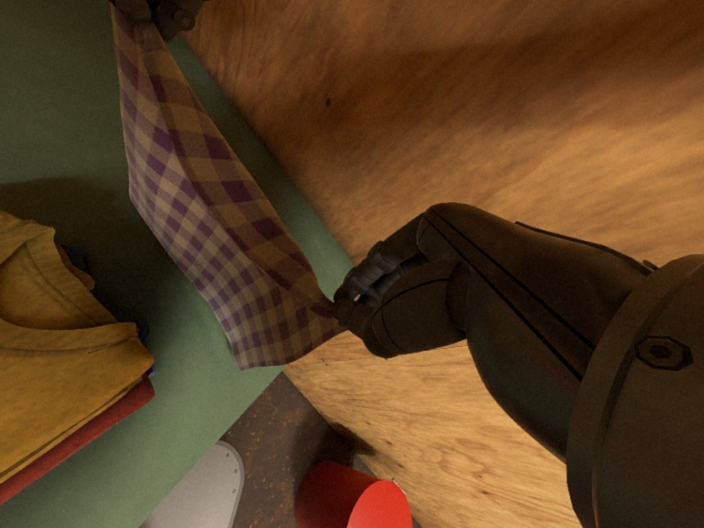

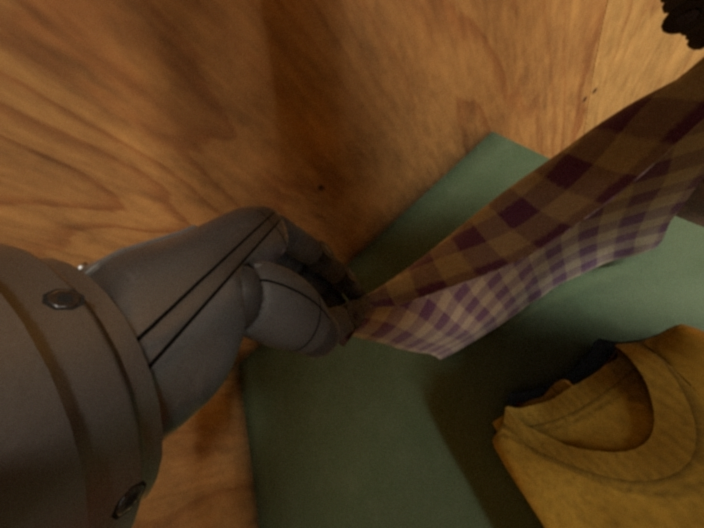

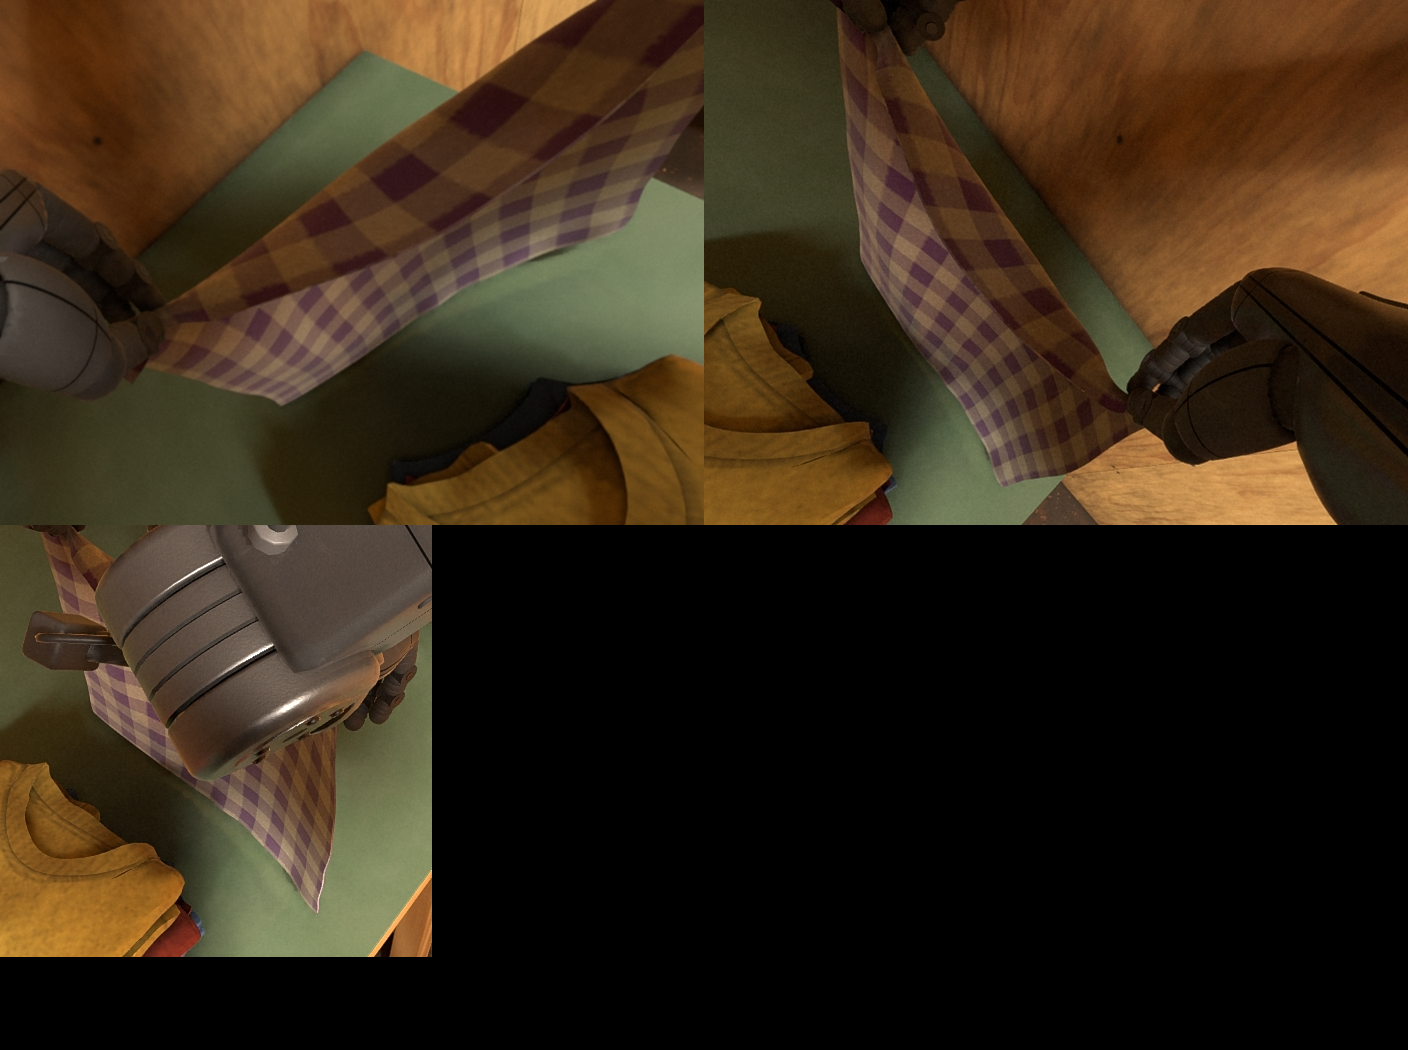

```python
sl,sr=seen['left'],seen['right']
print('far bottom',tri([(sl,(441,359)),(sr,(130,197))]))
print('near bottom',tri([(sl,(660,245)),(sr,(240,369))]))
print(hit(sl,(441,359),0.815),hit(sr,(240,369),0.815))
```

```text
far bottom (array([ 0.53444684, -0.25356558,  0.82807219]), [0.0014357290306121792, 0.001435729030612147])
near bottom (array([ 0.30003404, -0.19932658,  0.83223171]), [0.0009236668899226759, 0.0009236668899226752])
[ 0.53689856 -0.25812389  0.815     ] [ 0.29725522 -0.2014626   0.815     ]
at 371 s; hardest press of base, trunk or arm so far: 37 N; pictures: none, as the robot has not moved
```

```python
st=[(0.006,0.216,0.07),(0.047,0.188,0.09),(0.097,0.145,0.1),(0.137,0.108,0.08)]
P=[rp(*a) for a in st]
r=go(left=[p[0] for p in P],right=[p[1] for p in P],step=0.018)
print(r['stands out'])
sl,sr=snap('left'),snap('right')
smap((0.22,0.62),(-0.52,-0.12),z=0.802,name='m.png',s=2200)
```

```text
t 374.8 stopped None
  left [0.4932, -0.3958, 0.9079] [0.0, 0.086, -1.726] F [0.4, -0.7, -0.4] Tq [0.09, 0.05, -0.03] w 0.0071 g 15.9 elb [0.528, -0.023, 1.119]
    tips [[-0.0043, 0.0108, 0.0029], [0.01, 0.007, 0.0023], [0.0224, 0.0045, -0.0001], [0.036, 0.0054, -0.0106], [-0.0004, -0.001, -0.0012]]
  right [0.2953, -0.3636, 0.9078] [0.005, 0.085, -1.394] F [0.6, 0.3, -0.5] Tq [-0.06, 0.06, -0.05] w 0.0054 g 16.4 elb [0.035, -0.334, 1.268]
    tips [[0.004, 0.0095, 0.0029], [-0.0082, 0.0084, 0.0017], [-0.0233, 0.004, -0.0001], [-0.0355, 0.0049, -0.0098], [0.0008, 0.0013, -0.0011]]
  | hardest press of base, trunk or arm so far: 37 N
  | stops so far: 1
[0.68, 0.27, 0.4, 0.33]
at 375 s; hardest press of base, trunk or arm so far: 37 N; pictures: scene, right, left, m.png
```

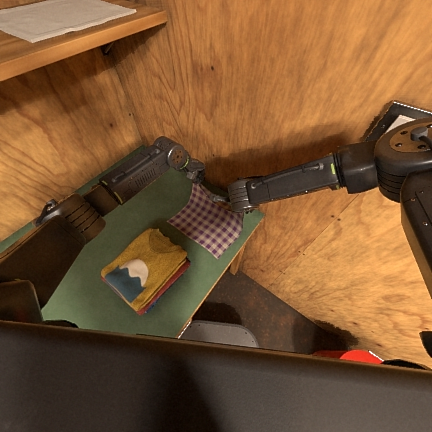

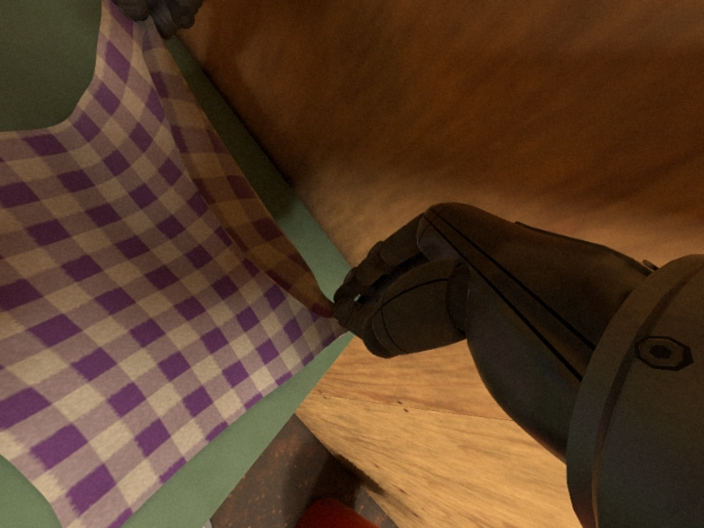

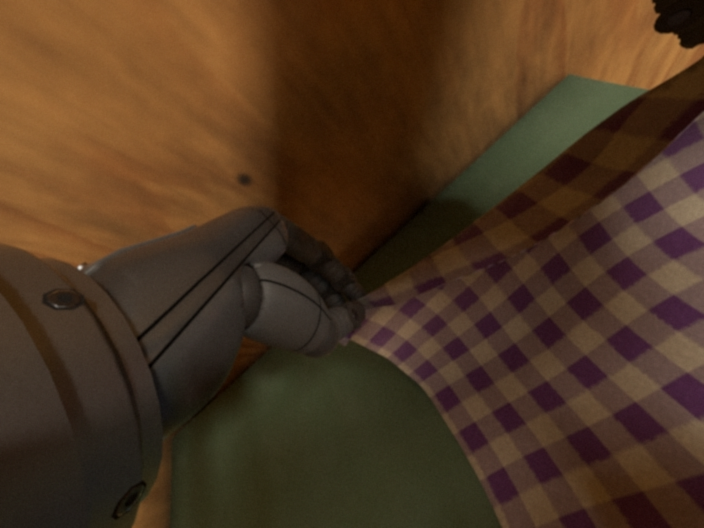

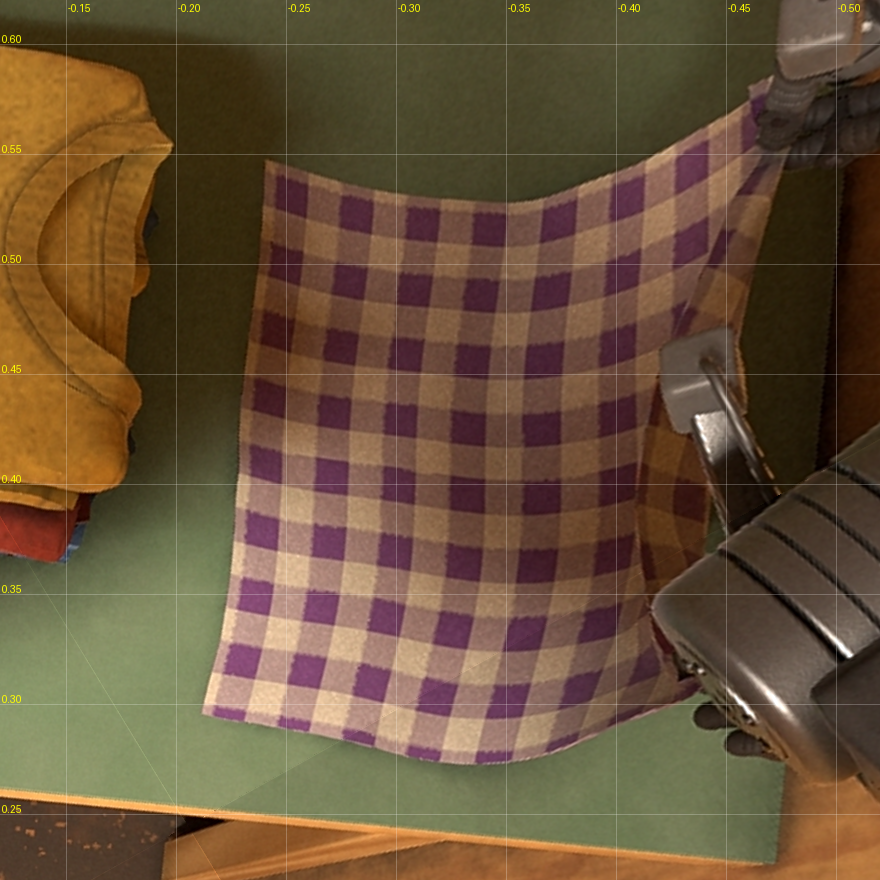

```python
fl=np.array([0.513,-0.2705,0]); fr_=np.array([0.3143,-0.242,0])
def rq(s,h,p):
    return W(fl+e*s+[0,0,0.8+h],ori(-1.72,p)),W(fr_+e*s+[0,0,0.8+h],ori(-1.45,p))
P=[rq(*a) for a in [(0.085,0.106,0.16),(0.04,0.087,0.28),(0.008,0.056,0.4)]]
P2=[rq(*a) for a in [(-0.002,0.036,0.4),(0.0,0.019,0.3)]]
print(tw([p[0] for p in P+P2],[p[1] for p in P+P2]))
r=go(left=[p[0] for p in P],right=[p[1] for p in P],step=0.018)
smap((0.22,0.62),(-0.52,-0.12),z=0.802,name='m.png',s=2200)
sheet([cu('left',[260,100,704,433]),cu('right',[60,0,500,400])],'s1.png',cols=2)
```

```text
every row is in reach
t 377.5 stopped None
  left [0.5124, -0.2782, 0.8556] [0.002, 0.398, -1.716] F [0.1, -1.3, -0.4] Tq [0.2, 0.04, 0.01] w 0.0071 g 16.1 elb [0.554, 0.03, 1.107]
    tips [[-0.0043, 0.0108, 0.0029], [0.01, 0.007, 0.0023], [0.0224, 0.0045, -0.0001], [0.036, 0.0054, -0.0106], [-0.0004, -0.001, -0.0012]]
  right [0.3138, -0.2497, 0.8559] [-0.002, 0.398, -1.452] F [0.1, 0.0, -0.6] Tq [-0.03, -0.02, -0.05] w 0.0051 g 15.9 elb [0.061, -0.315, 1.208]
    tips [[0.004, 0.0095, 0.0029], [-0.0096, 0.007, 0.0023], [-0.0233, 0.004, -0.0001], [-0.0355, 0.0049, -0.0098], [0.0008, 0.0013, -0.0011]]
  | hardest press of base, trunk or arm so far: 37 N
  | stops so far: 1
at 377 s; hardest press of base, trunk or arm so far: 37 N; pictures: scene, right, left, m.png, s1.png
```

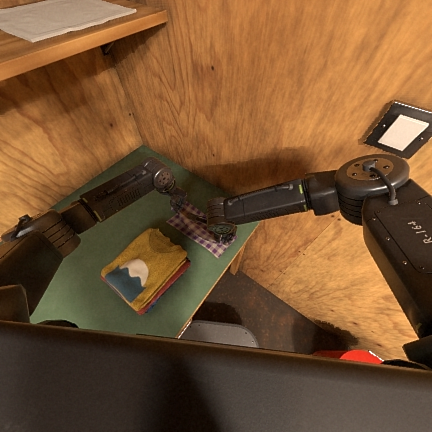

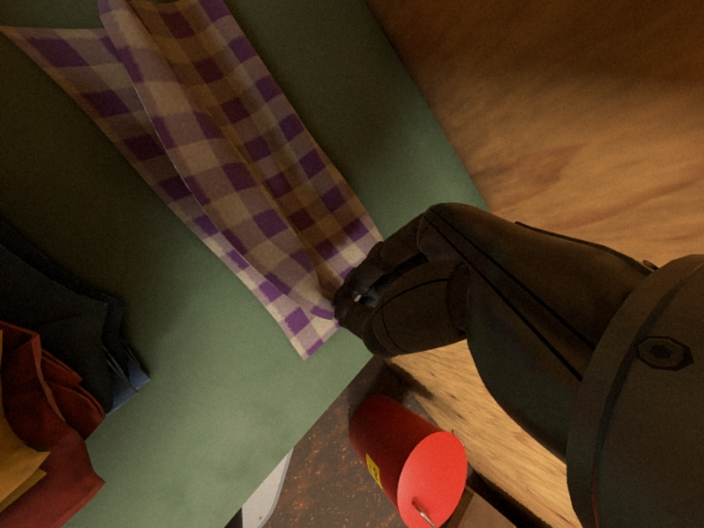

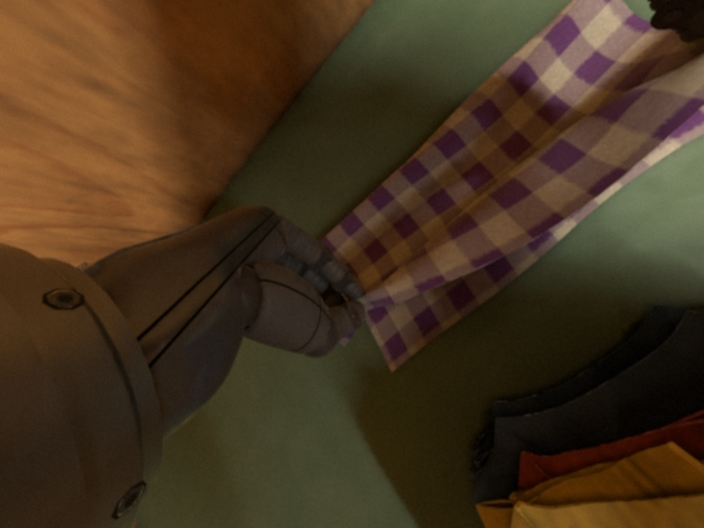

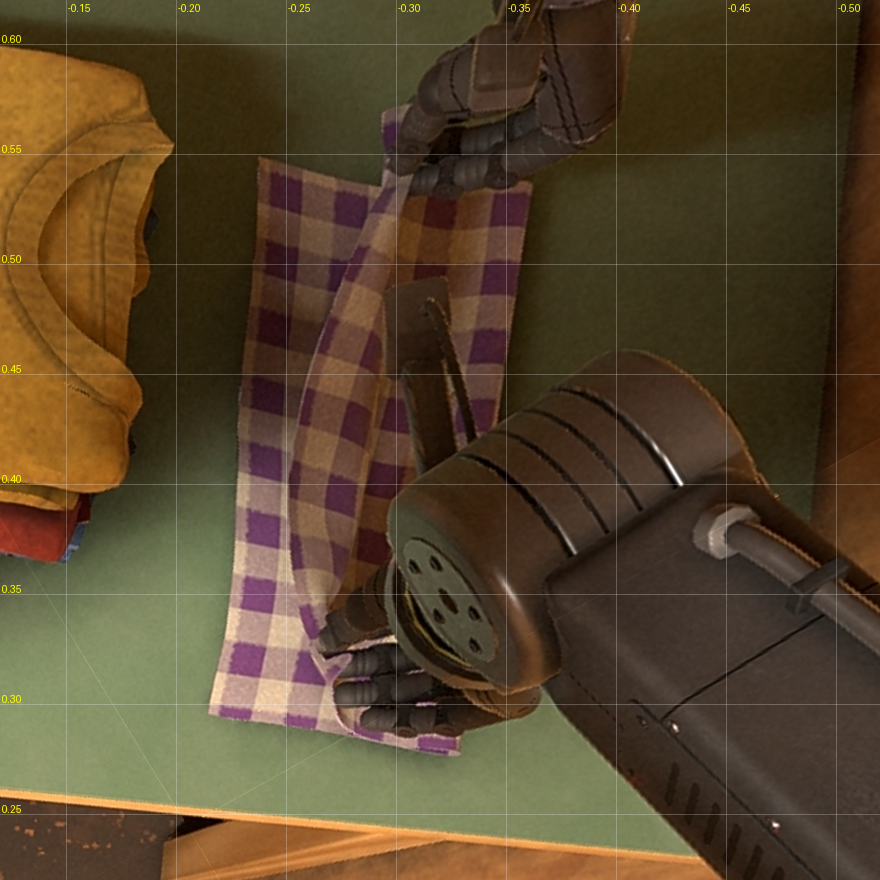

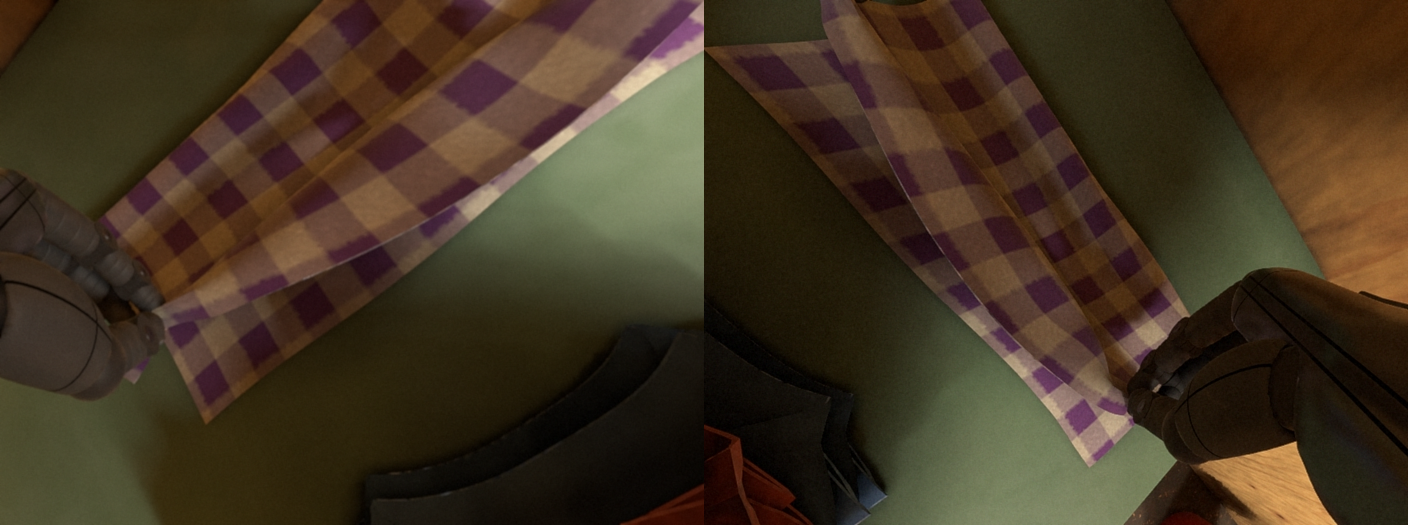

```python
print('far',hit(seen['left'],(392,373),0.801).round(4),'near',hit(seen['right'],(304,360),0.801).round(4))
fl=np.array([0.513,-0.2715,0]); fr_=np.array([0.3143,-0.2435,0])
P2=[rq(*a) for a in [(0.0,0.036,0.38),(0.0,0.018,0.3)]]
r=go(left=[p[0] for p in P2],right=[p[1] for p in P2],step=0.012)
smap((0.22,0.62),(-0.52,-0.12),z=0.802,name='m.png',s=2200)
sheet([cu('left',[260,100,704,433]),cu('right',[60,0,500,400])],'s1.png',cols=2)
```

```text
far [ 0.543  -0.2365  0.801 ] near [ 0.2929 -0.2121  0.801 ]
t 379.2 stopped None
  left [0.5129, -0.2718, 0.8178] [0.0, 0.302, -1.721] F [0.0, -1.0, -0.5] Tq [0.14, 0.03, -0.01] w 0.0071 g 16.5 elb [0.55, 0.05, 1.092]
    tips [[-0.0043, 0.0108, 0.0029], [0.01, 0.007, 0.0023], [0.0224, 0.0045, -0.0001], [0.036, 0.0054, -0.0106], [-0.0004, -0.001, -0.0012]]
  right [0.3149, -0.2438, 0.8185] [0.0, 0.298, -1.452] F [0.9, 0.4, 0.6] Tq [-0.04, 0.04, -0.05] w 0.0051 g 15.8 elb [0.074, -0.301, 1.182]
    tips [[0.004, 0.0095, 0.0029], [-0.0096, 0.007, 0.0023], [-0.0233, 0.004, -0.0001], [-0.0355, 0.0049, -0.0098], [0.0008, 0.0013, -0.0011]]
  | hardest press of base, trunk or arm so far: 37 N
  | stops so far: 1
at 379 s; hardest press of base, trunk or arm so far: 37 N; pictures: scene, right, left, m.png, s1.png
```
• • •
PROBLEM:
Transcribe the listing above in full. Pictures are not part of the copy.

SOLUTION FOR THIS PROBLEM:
```python
sl,sr=seen['left'],seen['right']
print('far bottom',tri([(sl,(441,359)),(sr,(130,197))]))
print('near bottom',tri([(sl,(660,245)),(sr,(240,369))]))
print(hit(sl,(441,359),0.815),hit(sr,(240,369),0.815))
```

```text
far bottom (array([ 0.53444684, -0.25356558,  0.82807219]), [0.0014357290306121792, 0.001435729030612147])
near bottom (array([ 0.30003404, -0.19932658,  0.83223171]), [0.0009236668899226759, 0.0009236668899226752])
[ 0.53689856 -0.25812389  0.815     ] [ 0.29725522 -0.2014626   0.815     ]
at 371 s; hardest press of base, trunk or arm so far: 37 N; pictures: none, as the robot has not moved
```

```python
st=[(0.006,0.216,0.07),(0.047,0.188,0.09),(0.097,0.145,0.1),(0.137,0.108,0.08)]
P=[rp(*a) for a in st]
r=go(left=[p[0] for p in P],right=[p[1] for p in P],step=0.018)
print(r['stands out'])
sl,sr=snap('left'),snap('right')
smap((0.22,0.62),(-0.52,-0.12),z=0.802,name='m.png',s=2200)
```

```text
t 374.8 stopped None
  left [0.4932, -0.3958, 0.9079] [0.0, 0.086, -1.726] F [0.4, -0.7, -0.4] Tq [0.09, 0.05, -0.03] w 0.0071 g 15.9 elb [0.528, -0.023, 1.119]
    tips [[-0.0043, 0.0108, 0.0029], [0.01, 0.007, 0.0023], [0.0224, 0.0045, -0.0001], [0.036, 0.0054, -0.0106], [-0.0004, -0.001, -0.0012]]
  right [0.2953, -0.3636, 0.9078] [0.005, 0.085, -1.394] F [0.6, 0.3, -0.5] Tq [-0.06, 0.06, -0.05] w 0.0054 g 16.4 elb [0.035, -0.334, 1.268]
    tips [[0.004, 0.0095, 0.0029], [-0.0082, 0.0084, 0.0017], [-0.0233, 0.004, -0.0001], [-0.0355, 0.0049, -0.0098], [0.0008, 0.0013, -0.0011]]
  | hardest press of base, trunk or arm so far: 37 N
  | stops so far: 1
[0.68, 0.27, 0.4, 0.33]
at 375 s; hardest press of base, trunk or arm so far: 37 N; pictures: scene, right, left, m.png
```





```python
fl=np.array([0.513,-0.2705,0]); fr_=np.array([0.3143,-0.242,0])
def rq(s,h,p):
    return W(fl+e*s+[0,0,0.8+h],ori(-1.72,p)),W(fr_+e*s+[0,0,0.8+h],ori(-1.45,p))
P=[rq(*a) for a in [(0.085,0.106,0.16),(0.04,0.087,0.28),(0.008,0.056,0.4)]]
P2=[rq(*a) for a in [(-0.002,0.036,0.4),(0.0,0.019,0.3)]]
print(tw([p[0] for p in P+P2],[p[1] for p in P+P2]))
r=go(left=[p[0] for p in P],right=[p[1] for p in P],step=0.018)
smap((0.22,0.62),(-0.52,-0.12),z=0.802,name='m.png',s=2200)
sheet([cu('left',[260,100,704,433]),cu('right',[60,0,500,400])],'s1.png',cols=2)
```

```text
every row is in reach
t 377.5 stopped None
  left [0.5124, -0.2782, 0.8556] [0.002, 0.398, -1.716] F [0.1, -1.3, -0.4] Tq [0.2, 0.04, 0.01] w 0.0071 g 16.1 elb [0.554, 0.03, 1.107]
    tips [[-0.0043, 0.0108, 0.0029], [0.01, 0.007, 0.0023], [0.0224, 0.0045, -0.0001], [0.036, 0.0054, -0.0106], [-0.0004, -0.001, -0.0012]]
  right [0.3138, -0.2497, 0.8559] [-0.002, 0.398, -1.452] F [0.1, 0.0, -0.6] Tq [-0.03, -0.02, -0.05] w 0.0051 g 15.9 elb [0.061, -0.315, 1.208]
    tips [[0.004, 0.0095, 0.0029], [-0.0096, 0.007, 0.0023], [-0.0233, 0.004, -0.0001], [-0.0355, 0.0049, -0.0098], [0.0008, 0.0013, -0.0011]]
  | hardest press of base, trunk or arm so far: 37 N
  | stops so far: 1
at 377 s; hardest press of base, trunk or arm so far: 37 N; pictures: scene, right, left, m.png, s1.png
```






```python
print('far',hit(seen['left'],(392,373),0.801).round(4),'near',hit(seen['right'],(304,360),0.801).round(4))
fl=np.array([0.513,-0.2715,0]); fr_=np.array([0.3143,-0.2435,0])
P2=[rq(*a) for a in [(0.0,0.036,0.38),(0.0,0.018,0.3)]]
r=go(left=[p[0] for p in P2],right=[p[1] for p in P2],step=0.012)
smap((0.22,0.62),(-0.52,-0.12),z=0.802,name='m.png',s=2200)
sheet([cu('left',[260,100,704,433]),cu('right',[60,0,500,400])],'s1.png',cols=2)
```

```text
far [ 0.543  -0.2365  0.801 ] near [ 0.2929 -0.2121  0.801 ]
t 379.2 stopped None
  left [0.5129, -0.2718, 0.8178] [0.0, 0.302, -1.721] F [0.0, -1.0, -0.5] Tq [0.14, 0.03, -0.01] w 0.0071 g 16.5 elb [0.55, 0.05, 1.092]
    tips [[-0.0043, 0.0108, 0.0029], [0.01, 0.007, 0.0023], [0.0224, 0.0045, -0.0001], [0.036, 0.0054, -0.0106], [-0.0004, -0.001, -0.0012]]
  right [0.3149, -0.2438, 0.8185] [0.0, 0.298, -1.452] F [0.9, 0.4, 0.6] Tq [-0.04, 0.04, -0.05] w 0.0051 g 15.8 elb [0.074, -0.301, 1.182]
    tips [[0.004, 0.0095, 0.0029], [-0.0096, 0.007, 0.0023], [-0.0233, 0.004, -0.0001], [-0.0355, 0.0049, -0.0098], [0.0008, 0.0013, -0.0011]]
  | hardest press of base, trunk or arm so far: 37 N
  | stops so far: 1
at 379 s; hardest press of base, trunk or arm so far: 37 N; pictures: scene, right, left, m.png, s1.png
```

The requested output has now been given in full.